As I've prayed for you I hear Him saying, "I have her. I want her to rest in what I've already told her. I want her to cease striving to put all the pieces together and just relax". Girl. It's so scary for me to send this because it's not how I feel. But I have wrestled with Him for 30 minutes and it's clear He wants me to tell you this.

So I am praying over you today that all He has already told you and James will literally be a blanket of peace y'all can cozy up under. I don't know why He's waiting to deliver on the promise. But what I know is He wants for you and James to let go, relax, cease striving and receive. He has this! I love you! Praying against all doubt. All discouragement. All tactics the enemy will use to keep attempting to defeat y'all.

I accepted this as the gift He meant it to be: A reminder to hold on a little longer. To listen for the rain. The answer is coming. You've told me so... "Prepare. Your promise is on the way."

And my soul was restored as the lyrics of What a Beautiful Name filled the room:

You have no rival, You have no equal
Now and forever, Our God reigns
Yours is the Kingdom, Yours is the glory
Yours is the Name, above all names

What a powerful Name it is
What a powerful Name it is
The Name of Jesus Christ my King

Jesus, You will heal these scars from my battle with infertility. You'll bind up the wounds You've inflicted. (Isaiah 30:26) You've allowed them for a purpose greater than my understanding, but You have the power to heal, to open, to bring life. Harvest time will come. You will bring a heavy rain to this barren place. And I'll be listening and watching for it.


It isn't lost on me... the Lord's sovereignty that I'm sharing this journal page today while our world as we know it has flipped upside-down. Three years ago, I could never have known we'd be facing a pandemic that is elevating both terror and tenderness among us.

I have felt full of faith in a good God who loves us, while also experiencing the anxiety that is ricocheting off every surface of this fallen world. What confusing times! What a wilderness experience for us all, and yet He is calling us to come. To come together. To come and listen.

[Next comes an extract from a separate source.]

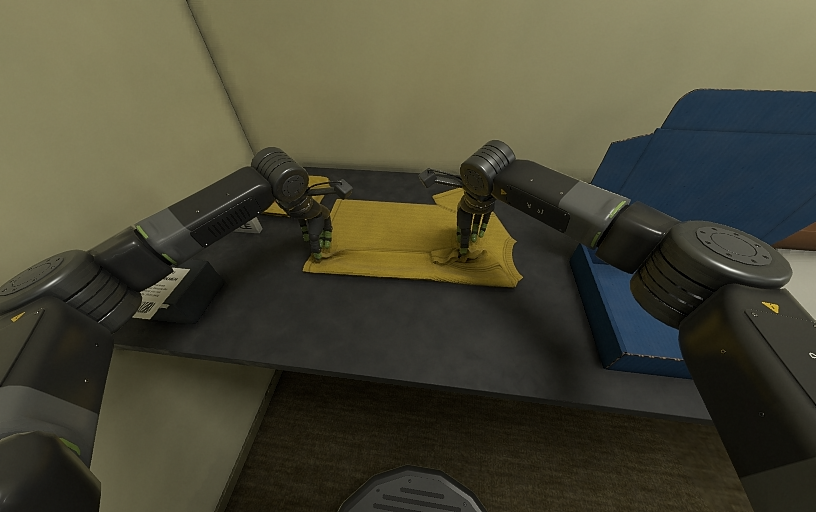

Whether it's this pandemic, a confusing season, or any other battle that's leaving you discouraged... He wants to meet you in your wilderness. In your wandering, He is there. He is Emmanuel, and He IS the rain for our dry and thirsty souls. I don't know when He will end this time of trouble, but He gives us Himself. He will make a way in the wilderness. He will make rivers in the desert. It's just a matter of time. Let's keep our eyes and ears on Him and keep trusting, friends.